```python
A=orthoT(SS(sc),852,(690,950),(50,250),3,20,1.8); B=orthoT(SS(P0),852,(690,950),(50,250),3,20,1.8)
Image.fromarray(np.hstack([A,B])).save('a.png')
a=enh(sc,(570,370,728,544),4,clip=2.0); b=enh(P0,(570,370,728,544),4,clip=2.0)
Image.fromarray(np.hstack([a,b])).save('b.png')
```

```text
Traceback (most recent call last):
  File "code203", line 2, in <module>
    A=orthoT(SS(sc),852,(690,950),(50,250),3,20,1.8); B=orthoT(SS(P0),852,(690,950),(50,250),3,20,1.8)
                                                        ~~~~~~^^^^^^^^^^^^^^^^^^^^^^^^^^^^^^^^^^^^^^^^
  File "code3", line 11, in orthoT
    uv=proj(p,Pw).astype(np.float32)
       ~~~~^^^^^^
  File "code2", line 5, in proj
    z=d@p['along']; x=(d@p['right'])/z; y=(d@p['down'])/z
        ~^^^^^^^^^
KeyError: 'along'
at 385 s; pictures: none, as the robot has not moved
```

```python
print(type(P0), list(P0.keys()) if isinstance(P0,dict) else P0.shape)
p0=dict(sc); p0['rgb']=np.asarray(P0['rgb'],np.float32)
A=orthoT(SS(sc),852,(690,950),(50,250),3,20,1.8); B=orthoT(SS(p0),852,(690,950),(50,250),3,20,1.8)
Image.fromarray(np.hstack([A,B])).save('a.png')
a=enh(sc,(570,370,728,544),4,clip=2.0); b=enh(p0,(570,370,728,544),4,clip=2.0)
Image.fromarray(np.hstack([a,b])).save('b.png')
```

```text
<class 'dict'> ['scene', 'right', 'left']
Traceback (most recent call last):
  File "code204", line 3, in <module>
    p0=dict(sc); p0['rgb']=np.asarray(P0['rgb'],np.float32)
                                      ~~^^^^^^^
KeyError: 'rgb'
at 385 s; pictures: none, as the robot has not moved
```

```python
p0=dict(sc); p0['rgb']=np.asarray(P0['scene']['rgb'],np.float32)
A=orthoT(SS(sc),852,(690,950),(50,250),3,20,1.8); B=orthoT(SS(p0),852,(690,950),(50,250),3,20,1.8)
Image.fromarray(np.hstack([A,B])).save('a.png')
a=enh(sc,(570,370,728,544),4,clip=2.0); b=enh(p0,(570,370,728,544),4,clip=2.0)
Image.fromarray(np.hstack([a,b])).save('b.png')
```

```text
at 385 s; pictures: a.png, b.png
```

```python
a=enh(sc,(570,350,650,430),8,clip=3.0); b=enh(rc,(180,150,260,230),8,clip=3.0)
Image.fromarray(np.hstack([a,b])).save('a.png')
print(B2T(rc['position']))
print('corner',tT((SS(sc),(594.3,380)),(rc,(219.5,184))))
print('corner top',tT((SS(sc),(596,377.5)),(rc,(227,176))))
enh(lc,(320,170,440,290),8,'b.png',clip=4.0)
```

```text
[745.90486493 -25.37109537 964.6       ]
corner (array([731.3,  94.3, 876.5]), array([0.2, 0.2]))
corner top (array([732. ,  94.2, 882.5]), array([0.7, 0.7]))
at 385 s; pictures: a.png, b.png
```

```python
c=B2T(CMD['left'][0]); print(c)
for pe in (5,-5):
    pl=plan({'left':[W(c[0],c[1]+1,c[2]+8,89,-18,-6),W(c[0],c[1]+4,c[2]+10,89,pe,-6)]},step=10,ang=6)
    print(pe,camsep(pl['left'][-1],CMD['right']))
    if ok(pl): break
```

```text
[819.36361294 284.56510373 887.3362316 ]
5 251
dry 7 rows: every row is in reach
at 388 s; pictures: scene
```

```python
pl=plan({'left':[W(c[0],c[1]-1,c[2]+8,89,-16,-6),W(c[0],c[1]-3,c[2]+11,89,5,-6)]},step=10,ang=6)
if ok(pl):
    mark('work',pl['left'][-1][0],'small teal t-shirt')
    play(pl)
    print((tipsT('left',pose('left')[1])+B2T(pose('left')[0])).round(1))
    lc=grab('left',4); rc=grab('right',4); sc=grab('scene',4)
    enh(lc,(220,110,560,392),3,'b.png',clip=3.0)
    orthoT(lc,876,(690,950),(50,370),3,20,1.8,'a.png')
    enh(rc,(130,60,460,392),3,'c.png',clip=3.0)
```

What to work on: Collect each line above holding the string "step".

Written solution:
    pl=plan({'left':[W(c[0],c[1]+1,c[2]+8,89,-18,-6),W(c[0],c[1]+4,c[2]+10,89,pe,-6)]},step=10,ang=6)
pl=plan({'left':[W(c[0],c[1]-1,c[2]+8,89,-16,-6),W(c[0],c[1]-3,c[2]+11,89,5,-6)]},step=10,ang=6)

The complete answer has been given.